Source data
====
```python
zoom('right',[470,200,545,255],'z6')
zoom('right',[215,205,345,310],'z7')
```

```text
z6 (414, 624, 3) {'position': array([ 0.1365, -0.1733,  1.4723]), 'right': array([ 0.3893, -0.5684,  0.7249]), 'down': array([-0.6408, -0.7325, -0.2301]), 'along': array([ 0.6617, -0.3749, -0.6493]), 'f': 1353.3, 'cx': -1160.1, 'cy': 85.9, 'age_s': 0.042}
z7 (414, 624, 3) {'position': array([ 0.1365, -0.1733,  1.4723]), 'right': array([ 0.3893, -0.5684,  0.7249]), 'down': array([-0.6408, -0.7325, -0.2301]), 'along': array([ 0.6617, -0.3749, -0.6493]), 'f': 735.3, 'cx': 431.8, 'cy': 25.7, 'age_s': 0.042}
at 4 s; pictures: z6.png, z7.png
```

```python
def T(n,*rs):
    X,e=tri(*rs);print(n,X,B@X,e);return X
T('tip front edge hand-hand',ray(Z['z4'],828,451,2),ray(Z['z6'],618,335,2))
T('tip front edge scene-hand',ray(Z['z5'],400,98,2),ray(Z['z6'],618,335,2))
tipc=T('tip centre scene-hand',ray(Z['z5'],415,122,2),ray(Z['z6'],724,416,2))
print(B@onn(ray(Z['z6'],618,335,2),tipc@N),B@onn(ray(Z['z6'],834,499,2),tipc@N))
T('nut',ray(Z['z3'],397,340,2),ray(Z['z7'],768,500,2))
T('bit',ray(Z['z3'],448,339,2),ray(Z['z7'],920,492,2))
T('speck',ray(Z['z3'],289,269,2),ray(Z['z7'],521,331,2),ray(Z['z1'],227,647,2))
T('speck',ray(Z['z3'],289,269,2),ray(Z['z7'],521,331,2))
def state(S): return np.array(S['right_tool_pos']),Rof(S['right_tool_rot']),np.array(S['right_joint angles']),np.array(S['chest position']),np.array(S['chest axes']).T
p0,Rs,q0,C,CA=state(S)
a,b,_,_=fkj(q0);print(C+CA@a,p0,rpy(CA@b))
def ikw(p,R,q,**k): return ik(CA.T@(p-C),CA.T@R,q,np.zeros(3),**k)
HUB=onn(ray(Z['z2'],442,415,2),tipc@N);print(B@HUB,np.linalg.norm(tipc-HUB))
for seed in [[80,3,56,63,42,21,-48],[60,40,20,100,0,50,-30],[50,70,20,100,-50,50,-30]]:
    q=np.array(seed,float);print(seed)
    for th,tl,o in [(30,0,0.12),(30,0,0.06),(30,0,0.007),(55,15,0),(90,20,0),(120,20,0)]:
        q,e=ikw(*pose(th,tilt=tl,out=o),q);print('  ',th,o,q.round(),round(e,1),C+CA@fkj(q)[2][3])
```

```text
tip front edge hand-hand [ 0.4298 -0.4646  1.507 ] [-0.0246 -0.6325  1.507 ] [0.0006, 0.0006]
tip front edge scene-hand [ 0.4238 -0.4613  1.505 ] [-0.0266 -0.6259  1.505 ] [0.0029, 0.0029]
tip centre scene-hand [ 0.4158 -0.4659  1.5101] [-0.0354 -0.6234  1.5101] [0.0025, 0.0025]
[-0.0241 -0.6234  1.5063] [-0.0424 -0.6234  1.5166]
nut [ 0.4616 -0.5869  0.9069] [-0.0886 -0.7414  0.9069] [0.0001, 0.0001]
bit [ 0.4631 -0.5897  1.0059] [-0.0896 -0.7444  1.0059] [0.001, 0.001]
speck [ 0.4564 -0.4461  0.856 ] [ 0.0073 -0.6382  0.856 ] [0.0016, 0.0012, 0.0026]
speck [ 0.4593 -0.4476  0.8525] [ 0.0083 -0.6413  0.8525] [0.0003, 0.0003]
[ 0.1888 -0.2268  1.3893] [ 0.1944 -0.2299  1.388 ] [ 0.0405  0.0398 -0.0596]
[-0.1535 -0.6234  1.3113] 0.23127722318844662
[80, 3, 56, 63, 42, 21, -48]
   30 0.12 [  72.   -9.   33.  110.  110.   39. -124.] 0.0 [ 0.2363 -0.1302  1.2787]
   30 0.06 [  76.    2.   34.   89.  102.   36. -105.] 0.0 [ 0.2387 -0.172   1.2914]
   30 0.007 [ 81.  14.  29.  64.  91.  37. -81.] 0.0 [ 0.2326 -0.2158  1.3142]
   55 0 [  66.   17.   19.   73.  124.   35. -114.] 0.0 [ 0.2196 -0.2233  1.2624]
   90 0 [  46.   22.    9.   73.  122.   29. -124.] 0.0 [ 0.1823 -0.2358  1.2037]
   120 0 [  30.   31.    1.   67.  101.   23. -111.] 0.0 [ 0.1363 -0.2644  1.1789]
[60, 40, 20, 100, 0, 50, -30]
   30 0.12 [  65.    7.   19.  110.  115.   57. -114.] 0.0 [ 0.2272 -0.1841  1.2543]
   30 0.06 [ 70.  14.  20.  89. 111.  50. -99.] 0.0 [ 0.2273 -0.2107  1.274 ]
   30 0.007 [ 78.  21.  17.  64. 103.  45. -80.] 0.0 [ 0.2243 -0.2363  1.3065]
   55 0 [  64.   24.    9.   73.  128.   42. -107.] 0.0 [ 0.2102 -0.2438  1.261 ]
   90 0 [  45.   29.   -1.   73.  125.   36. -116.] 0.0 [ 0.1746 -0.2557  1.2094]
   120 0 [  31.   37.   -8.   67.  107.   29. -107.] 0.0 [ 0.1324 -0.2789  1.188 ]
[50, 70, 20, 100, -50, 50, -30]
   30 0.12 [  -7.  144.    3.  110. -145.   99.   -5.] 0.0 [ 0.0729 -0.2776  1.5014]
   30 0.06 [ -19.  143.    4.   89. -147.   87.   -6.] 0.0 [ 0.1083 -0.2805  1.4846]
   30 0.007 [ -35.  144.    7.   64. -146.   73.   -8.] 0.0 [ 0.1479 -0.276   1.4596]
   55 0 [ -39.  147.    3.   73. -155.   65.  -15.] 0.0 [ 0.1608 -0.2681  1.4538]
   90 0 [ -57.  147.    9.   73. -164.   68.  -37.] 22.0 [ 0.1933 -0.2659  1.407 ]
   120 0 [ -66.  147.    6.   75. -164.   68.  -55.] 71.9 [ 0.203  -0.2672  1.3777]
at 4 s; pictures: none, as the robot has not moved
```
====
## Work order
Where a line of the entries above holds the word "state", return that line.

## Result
def state(S): return np.array(S['right_tool_pos']),Rof(S['right_tool_rot']),np.array(S['right_joint angles']),np.array(S['chest position']),np.array(S['chest axes']).T
p0,Rs,q0,C,CA=state(S)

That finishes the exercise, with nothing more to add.